Vale, Bradesco, Itaú, Unilever e outros devem R$ 392 bilhões ao governo federal

O valor estimado pelo governo federal para cobrir o déficit orçamentário poderia ser coberto com 1/6 dos valores devidos por algumas das maiores empresas brasileiras à Fazenda Nacional. Segundo a lista divulgada ontem (14) pelo Ministério da Fazenda, a soma das dívidas dos 500 maiores devedores chega a R$ 392 bilhões. O governo estima o ajuste fiscal (ou seja, fazer economia) de aproximadamente R$ 64 bilhões, entre cortes no orçamento e aumentos de receita.

A maior devedora da Fazenda hoje é a mineradora Vale, privatizada em 1997, no governo de Fernando Henrique Cardoso (PSDB). São R$ 41,9 bilhões em dívidas, praticamente dois terços do necessário para fazer o ajuste fiscal. Desse valor, R$ 32,8 bilhões tiveram sua cobrança suspensa por meio de ações judiciais da empresa contra a Fazenda. Em segundo lugar aparece a Carital Brasil, antiga Parmalat, com R$ 24 bilhões em dívidas com a Fazenda.

Outros gigantes fazem parte da lista. Os bancos Itaú-Unibanco e Bradesco, segundo e terceiro maiores do país, têm dívidas de R$ 1,3 bilhão e R$ 4,8 bilhões, respectivamente, com a Fazenda. O espanhol Santander também figura na lista com uma dívida de R$ 978 milhões. No ramo varejista, a Companhia Brasileira de Distribuição – dona de marcas como Pão de Açúcar e Qualitá – deve R$ 1,5 bilhão.

Até multinacionais fazem parte do cadastro de devedores da Fazenda nacional. A química e produtora de plásticos Braskem, formada a partir da fusão de seis empresas do grupo Odebrecht, tem dívidas de R$ 2,6 bilhões. E a Unilever, que atua em diversos segmentos, como alimentação e higiene pessoal, acumula R$ 1 bilhão em dívidas.

Dados divulgados em agosto pela Procuradoria-Geral da Fazenda Nacional indicam que o total de débitos inscritos na Fazenda é de R$ 1,162 trilhão. O valor equivale a 20% do Produto Interno Bruto (PIB) nacional e é 500 vezes maior do que o que teria sido desviado da Petrobras, no esquema revelado pela Operação Lava Jato, e 50 vezes o que se descobriu na Operação Zelotes, que investiga justamente um esquema de sonegação.

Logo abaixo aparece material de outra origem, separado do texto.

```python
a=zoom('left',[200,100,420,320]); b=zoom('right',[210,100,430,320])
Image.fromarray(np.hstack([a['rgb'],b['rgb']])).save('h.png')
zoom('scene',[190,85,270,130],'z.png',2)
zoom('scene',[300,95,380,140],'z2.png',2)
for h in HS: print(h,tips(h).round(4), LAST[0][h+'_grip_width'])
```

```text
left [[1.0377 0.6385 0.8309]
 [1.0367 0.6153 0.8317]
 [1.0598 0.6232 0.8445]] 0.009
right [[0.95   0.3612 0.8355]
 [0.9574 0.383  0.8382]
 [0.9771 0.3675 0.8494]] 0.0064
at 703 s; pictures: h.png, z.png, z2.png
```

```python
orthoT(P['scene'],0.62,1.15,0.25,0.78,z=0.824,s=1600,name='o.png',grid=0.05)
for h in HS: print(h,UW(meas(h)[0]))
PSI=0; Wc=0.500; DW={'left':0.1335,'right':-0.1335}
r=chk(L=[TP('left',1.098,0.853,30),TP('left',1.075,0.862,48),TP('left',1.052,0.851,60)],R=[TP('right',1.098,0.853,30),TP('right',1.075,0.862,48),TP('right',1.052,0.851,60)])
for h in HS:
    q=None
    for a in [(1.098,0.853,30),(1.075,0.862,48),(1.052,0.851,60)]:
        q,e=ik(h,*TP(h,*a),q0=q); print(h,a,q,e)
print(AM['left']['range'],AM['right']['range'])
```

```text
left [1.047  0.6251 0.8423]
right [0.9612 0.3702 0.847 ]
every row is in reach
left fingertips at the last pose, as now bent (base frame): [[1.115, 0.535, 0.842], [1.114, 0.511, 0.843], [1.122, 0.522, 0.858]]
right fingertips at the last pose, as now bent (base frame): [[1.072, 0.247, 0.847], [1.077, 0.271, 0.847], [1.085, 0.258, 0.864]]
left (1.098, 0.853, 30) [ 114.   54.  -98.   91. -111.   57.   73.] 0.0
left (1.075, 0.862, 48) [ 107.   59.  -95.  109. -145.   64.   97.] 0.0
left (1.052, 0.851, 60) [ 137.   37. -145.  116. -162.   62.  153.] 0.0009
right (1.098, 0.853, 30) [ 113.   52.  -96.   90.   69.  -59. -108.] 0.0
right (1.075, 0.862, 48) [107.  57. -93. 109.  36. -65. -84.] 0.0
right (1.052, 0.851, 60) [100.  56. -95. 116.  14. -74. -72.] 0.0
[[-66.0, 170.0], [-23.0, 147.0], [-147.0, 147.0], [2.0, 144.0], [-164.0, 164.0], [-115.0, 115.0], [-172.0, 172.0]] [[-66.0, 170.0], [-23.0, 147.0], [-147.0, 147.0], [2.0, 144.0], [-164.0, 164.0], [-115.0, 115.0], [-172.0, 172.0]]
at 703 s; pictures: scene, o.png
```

O Sindicato Nacional dos Procuradores da Fazenda (Sinprofaz) estima que as perdas com a sonegação somente neste ano chegarão a R$ 500 bilhões. Segundo o Sinprofaz, 62% dessa dívida pertence a grandes empresas. O setor de indústria de transformação ocupa o primeiro lugar na sonegação de impostos, acumulando R$ 236,5 bilhões. Em segundo lugar estão comércio e serviços, com R$ 163 bilhões. E, em terceiro, aparecem os bancos privados, que sonegaram R$ 89 bilhões. (RBA)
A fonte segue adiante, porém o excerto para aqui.